Consolidation Continues Vexing RBJ’s Annual Effort to Identify a Representative Sampling of the Largest Practices in the Land
In radiology circa 2018, is consolidation the single most inescapable form of disruption?
It just may be.
Consider: Seven bellwether radiology practices completed merger and acquisition deals in the 18 months leading up to July, according to the investment bank Coker Capital Advisers. A handful of others were in talks as of that same month, and, according to another investment bank, Provident Healthcare Partners, the movement is propelled by such business-not-as-usual factors as market fragmentation, hospital consolidation, increasing demand for radiology services, value-based payment models and the march of machine learning.
Each of these factors is a source of disruption all its own, but the fact that their cumulative effect is to push practices to consolidate makes a case for consolidation itself as Disrupter No. 1.
(Both the completed and the pending deals were reported by Forbes and covered at RadiologyBusiness.com.)
On top of that overview-level evidence, consider that Radiology Business Journal’s 11th annual Radiology 100 drew participation from just enough practices to find 100 that were willing to raise their hand to be counted among the largest rad groups in the U.S.
After omitting entries submitted by hospital and health-system radiology departments, we watched the list squeak across the finish line at 102 qualified entries.
Consolidation surely had much to do with this. For an example of the development in progress, look to No. 20 on this year’s list. Advanced Diagnostic Imaging (ADI) of Nashville, Tenn., bounded to that spot from No. 68 in 2017.
Contacting ADI for clarification, RBJ learned that ADI’s headcount of fulltime radiologists (74, up from 40 last year) owed to the practice’s combining forces with a 32-rad practice more than 500 miles away from Nashville. That would be Wisconsin Radiology Specialists (WRS) in Milwaukee and Bayside, Wis., which in the past has occupied its own numbered spot in the Radiology 100.
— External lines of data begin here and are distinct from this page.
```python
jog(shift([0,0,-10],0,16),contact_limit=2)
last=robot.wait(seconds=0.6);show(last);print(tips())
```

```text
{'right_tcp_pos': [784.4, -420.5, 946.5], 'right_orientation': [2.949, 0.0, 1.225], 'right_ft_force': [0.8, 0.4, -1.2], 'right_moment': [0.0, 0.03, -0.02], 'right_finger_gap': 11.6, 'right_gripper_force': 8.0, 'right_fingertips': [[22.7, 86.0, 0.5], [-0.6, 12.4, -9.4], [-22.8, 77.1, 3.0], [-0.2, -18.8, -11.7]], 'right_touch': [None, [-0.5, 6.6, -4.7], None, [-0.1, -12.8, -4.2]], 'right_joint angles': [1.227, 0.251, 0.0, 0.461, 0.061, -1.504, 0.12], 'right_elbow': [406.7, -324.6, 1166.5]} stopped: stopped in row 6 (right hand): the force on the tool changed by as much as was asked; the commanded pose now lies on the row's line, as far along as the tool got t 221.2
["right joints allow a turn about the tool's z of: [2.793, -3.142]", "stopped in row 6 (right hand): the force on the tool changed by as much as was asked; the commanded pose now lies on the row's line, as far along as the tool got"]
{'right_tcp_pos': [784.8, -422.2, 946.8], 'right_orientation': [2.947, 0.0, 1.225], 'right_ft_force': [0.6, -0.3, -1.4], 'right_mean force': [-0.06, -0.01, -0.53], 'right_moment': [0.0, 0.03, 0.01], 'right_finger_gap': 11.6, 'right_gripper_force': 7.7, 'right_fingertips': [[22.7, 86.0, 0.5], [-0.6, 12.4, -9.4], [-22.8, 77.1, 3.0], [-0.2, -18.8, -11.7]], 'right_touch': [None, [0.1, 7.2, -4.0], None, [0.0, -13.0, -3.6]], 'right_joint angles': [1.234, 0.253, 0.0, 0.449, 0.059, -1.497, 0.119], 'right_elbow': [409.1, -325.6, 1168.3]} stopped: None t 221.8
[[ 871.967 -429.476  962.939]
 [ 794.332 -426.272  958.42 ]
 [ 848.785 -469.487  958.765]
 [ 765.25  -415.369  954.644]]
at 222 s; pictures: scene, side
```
Adding to the intrigue, the modes of working together that practices choose can be tough to parse. In the case of ADI and WRS, for example, the melding of resources sounds like an acquisition of the latter by the former. But practice leaders are often understandably careful with how they word such things. “Essentially the group in Wisconsin that we are partnering with is now a part of our practice,” Michael Moreland, ADI’s chief administrative officer, told RBJ.
Another possible if indirect effect of consolidation on the 2018 Radiology 100 may, for some, raise as many questions as it answers. Unlike in years past, we granted admission to groups owned by investors. Without this concession, we’d likely be looking at the Radiology 95 or so. That wouldn’t work.
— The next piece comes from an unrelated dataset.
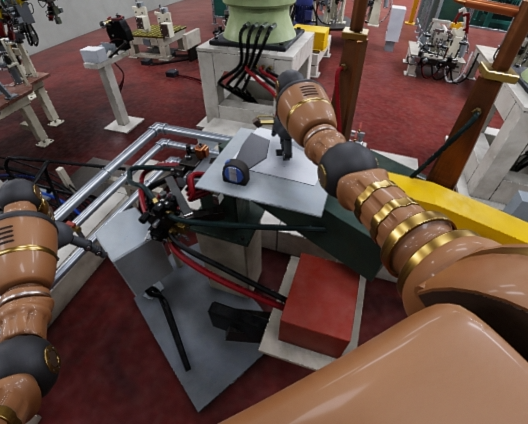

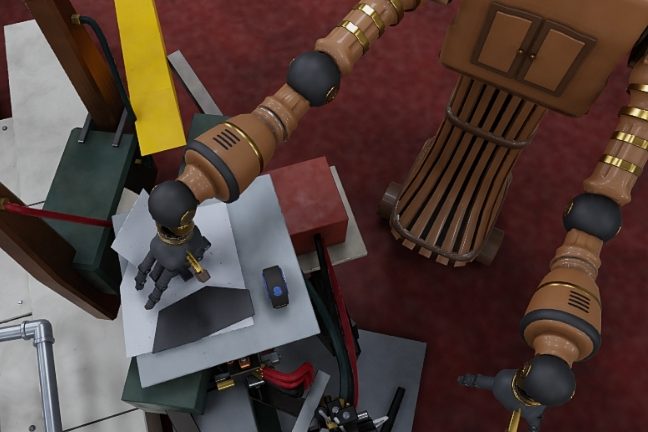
This was one of two one-off modifications this time around that may lead some to rightly conclude that the 2018 Radiology 100 is, in places, comparing apples with oranges. The other variation was asking for raw headcounts of fulltime and part-time radiologists rather than FTE radiologists.
Be that as it may, we’ve already begun adjusting our survey questions for the 2019 Radiology 100. Our fine-tunings will draw not only from changes in the landscape of private-practice radiology but also from the excellent input numerous respondents offered when completing the 2018 form.
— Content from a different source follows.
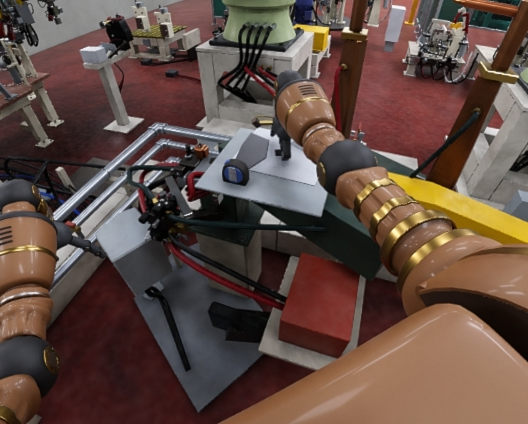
For now, suffice it to say we’re confident that Radiology Business Journal’s latest Radiology 100 represents the single best yearly snapshot of the nonhospital radiology-practice landscape available. Like any snapshot, it captures not a comprehensive panorama but an illustrative slice—one with plenty of detail fresh for the analyzing.
Which brings us to our aggregated findings. And to our list.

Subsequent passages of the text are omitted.